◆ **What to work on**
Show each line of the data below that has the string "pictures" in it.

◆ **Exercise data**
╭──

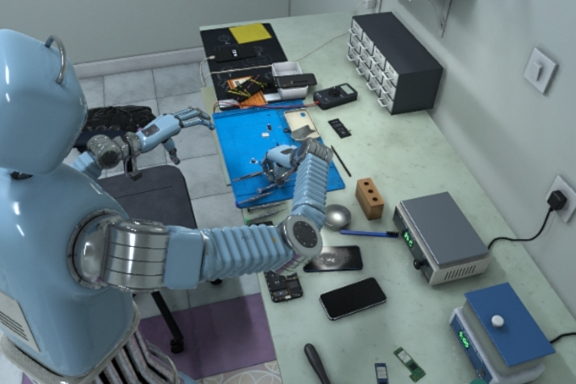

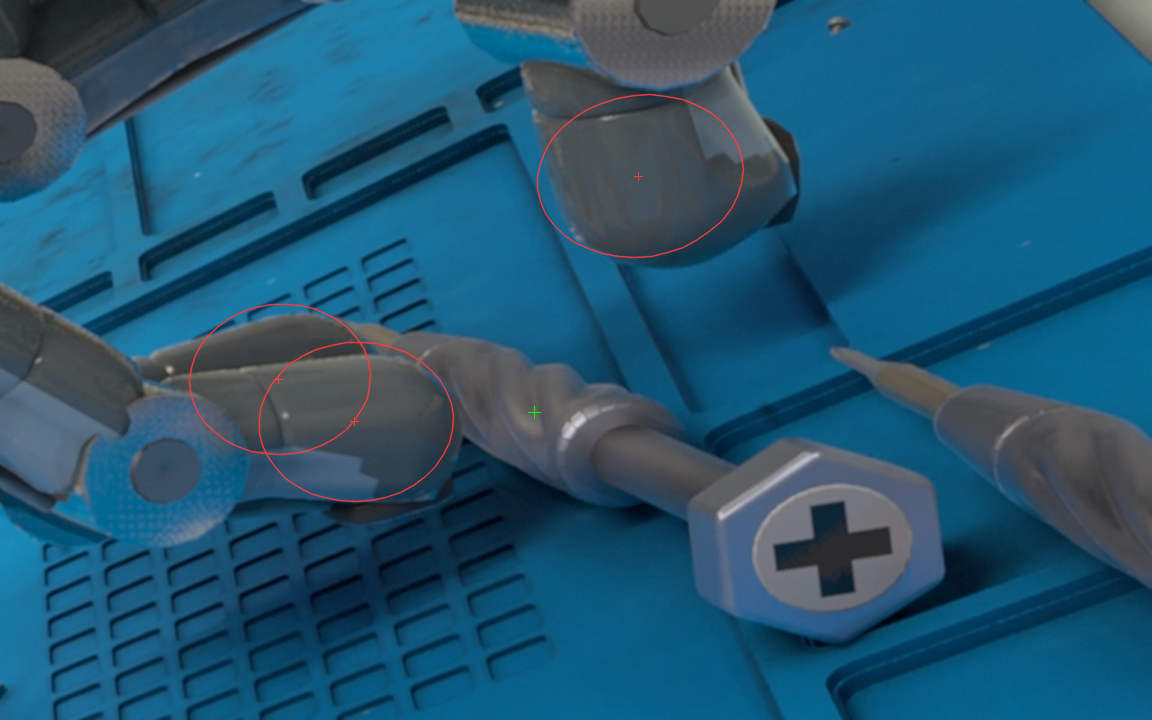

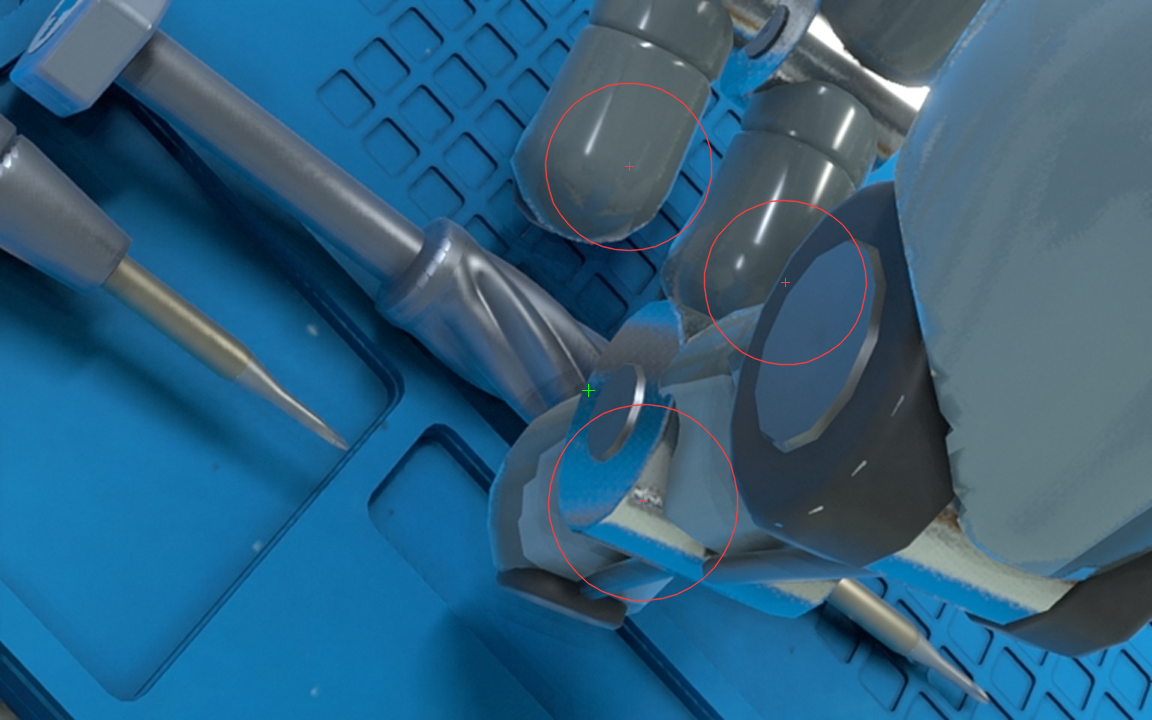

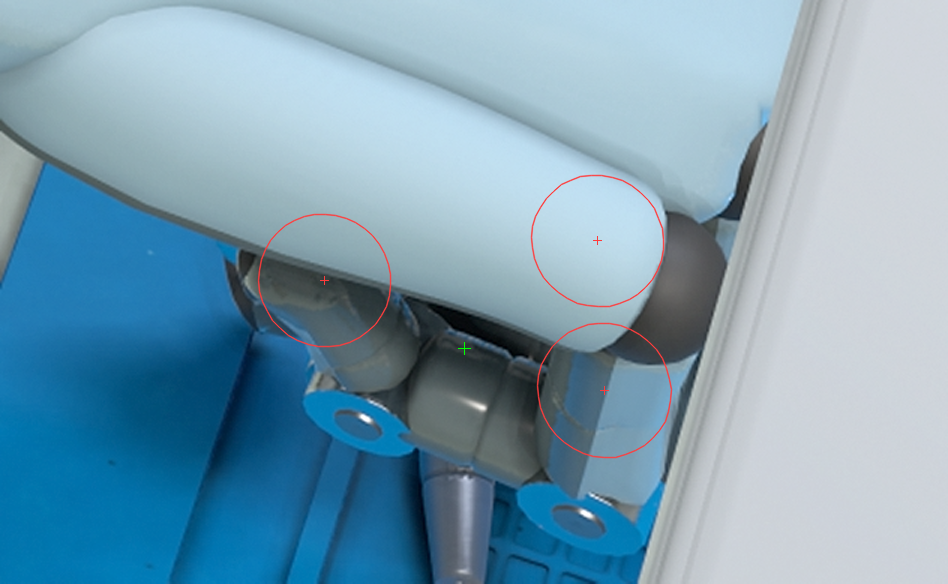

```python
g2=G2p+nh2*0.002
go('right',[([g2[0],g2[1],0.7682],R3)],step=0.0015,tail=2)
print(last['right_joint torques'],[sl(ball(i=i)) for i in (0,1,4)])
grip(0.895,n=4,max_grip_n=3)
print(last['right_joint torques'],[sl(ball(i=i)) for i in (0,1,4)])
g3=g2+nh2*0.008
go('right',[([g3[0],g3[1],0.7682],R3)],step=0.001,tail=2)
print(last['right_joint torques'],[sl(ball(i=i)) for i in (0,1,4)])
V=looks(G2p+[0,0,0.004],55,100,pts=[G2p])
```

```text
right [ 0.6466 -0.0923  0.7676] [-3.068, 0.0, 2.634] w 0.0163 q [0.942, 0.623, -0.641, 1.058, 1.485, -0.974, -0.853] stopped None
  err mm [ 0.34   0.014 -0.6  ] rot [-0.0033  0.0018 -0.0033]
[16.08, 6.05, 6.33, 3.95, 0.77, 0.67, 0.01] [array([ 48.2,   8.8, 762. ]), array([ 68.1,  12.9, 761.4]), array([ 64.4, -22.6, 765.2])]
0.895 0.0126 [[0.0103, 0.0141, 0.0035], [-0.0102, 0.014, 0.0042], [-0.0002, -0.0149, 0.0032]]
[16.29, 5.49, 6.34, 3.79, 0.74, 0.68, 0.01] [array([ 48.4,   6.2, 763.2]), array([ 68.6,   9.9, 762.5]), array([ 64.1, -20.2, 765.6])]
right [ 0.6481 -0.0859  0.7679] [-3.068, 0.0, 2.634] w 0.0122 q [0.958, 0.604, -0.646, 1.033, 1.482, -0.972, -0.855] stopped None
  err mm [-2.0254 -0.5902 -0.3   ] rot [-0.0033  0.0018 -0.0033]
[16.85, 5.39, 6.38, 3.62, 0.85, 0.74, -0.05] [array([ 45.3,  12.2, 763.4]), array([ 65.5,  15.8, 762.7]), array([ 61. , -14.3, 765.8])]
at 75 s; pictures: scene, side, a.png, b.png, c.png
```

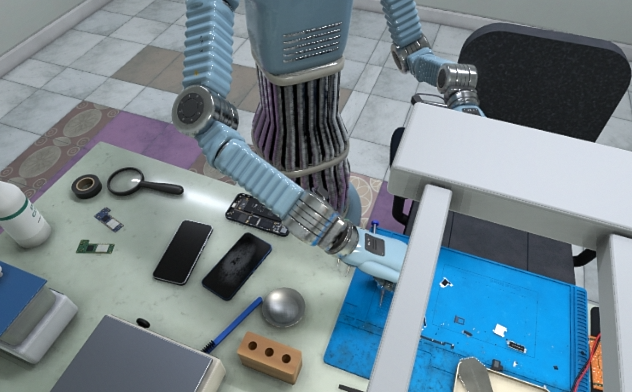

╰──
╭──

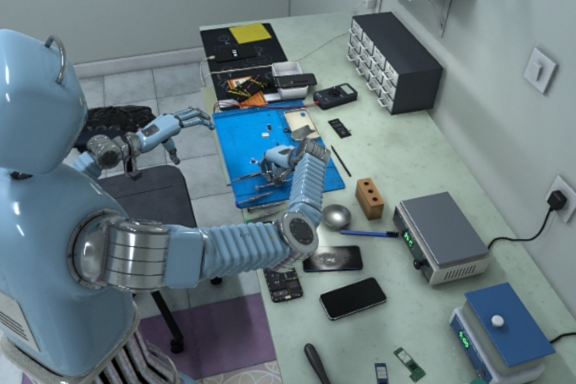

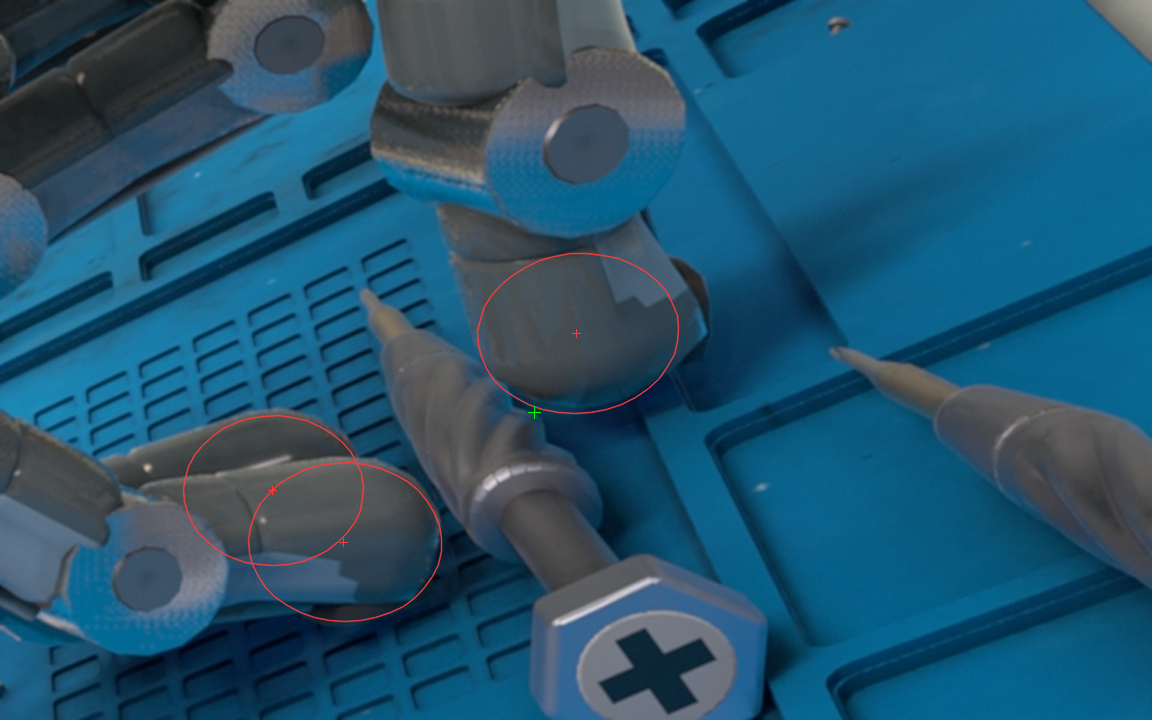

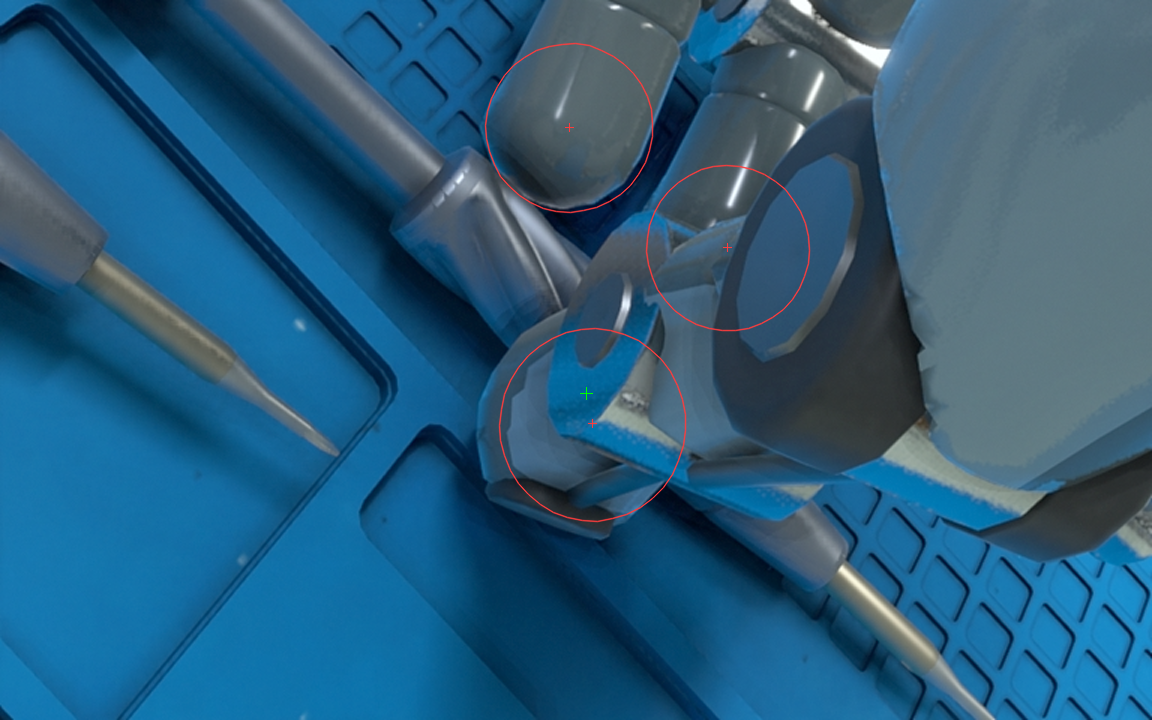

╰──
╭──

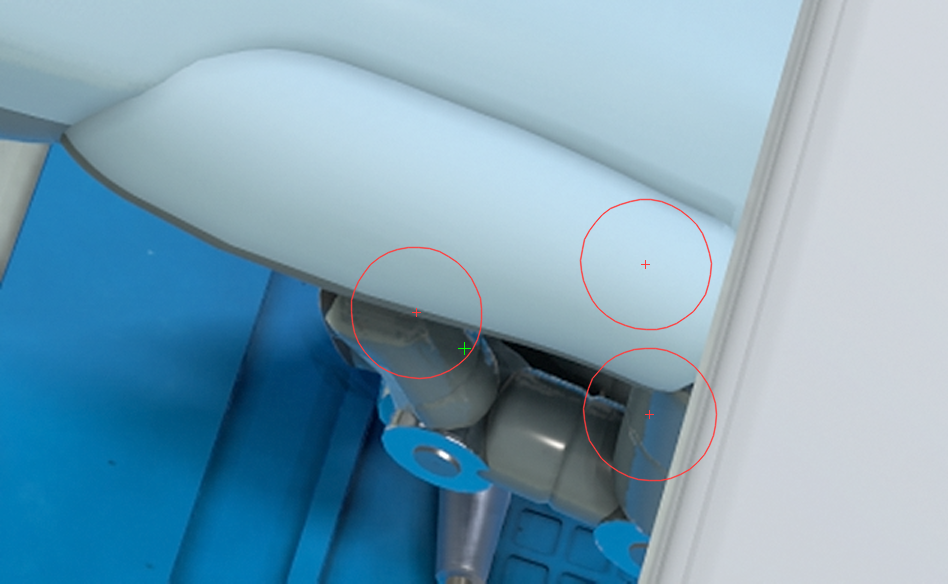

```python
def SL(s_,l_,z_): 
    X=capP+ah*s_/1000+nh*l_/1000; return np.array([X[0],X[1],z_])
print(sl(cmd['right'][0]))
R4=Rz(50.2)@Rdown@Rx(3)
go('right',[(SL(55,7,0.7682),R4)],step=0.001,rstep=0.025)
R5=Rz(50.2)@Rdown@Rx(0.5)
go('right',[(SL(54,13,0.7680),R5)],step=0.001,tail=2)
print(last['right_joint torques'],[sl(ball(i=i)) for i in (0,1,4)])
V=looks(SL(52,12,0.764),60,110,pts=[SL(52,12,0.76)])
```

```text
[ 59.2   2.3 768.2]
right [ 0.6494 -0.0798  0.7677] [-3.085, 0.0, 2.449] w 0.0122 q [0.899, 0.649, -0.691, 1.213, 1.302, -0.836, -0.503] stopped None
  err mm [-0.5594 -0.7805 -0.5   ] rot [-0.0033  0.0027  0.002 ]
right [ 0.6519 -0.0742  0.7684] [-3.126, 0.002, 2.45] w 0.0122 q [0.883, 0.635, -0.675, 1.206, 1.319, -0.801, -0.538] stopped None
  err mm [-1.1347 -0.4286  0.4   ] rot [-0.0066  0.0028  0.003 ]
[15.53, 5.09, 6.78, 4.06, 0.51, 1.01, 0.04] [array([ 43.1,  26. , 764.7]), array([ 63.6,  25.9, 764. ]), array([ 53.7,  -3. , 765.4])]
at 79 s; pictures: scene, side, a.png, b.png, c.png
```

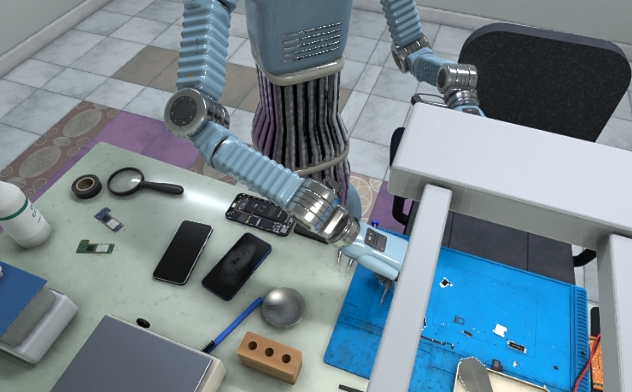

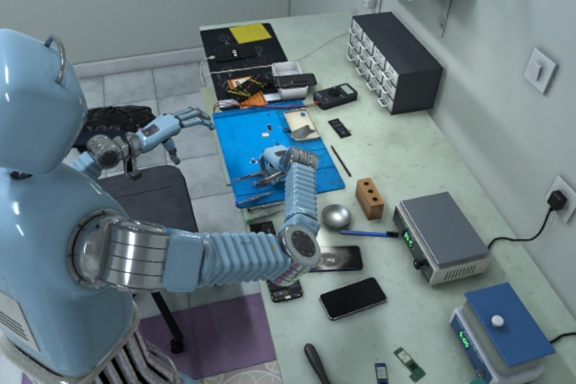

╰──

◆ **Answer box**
at 75 s; pictures: scene, side, a.png, b.png, c.png
at 79 s; pictures: scene, side, a.png, b.png, c.png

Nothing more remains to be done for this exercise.